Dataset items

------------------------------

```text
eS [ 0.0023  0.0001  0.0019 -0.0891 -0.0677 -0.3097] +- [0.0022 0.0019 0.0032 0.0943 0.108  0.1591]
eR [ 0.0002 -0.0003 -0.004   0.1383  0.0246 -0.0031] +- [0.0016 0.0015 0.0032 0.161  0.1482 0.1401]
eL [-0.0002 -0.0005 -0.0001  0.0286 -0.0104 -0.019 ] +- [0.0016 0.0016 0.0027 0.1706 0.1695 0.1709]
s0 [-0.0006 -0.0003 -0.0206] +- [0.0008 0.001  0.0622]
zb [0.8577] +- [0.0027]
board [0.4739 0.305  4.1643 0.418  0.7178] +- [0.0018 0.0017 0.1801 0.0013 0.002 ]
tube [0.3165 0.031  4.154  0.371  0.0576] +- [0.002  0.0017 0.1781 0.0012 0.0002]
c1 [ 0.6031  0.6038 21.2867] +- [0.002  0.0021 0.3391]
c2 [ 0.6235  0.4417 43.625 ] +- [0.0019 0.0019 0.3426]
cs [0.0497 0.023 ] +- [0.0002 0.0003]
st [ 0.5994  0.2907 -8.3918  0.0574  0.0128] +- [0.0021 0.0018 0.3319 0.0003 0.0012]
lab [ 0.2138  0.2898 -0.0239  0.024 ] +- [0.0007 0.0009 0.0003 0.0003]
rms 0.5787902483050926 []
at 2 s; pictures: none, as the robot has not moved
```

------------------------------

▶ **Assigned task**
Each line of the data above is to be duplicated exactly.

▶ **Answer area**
```text
eS [ 0.0023  0.0001  0.0019 -0.0891 -0.0677 -0.3097] +- [0.0022 0.0019 0.0032 0.0943 0.108  0.1591]
eR [ 0.0002 -0.0003 -0.004   0.1383  0.0246 -0.0031] +- [0.0016 0.0015 0.0032 0.161  0.1482 0.1401]
eL [-0.0002 -0.0005 -0.0001  0.0286 -0.0104 -0.019 ] +- [0.0016 0.0016 0.0027 0.1706 0.1695 0.1709]
s0 [-0.0006 -0.0003 -0.0206] +- [0.0008 0.001  0.0622]
zb [0.8577] +- [0.0027]
board [0.4739 0.305  4.1643 0.418  0.7178] +- [0.0018 0.0017 0.1801 0.0013 0.002 ]
tube [0.3165 0.031  4.154  0.371  0.0576] +- [0.002  0.0017 0.1781 0.0012 0.0002]
c1 [ 0.6031  0.6038 21.2867] +- [0.002  0.0021 0.3391]
c2 [ 0.6235  0.4417 43.625 ] +- [0.0019 0.0019 0.3426]
cs [0.0497 0.023 ] +- [0.0002 0.0003]
st [ 0.5994  0.2907 -8.3918  0.0574  0.0128] +- [0.0021 0.0018 0.3319 0.0003 0.0012]
lab [ 0.2138  0.2898 -0.0239  0.024 ] +- [0.0007 0.0009 0.0003 0.0003]
rms 0.5787902483050926 []
at 2 s; pictures: none, as the robot has not moved
```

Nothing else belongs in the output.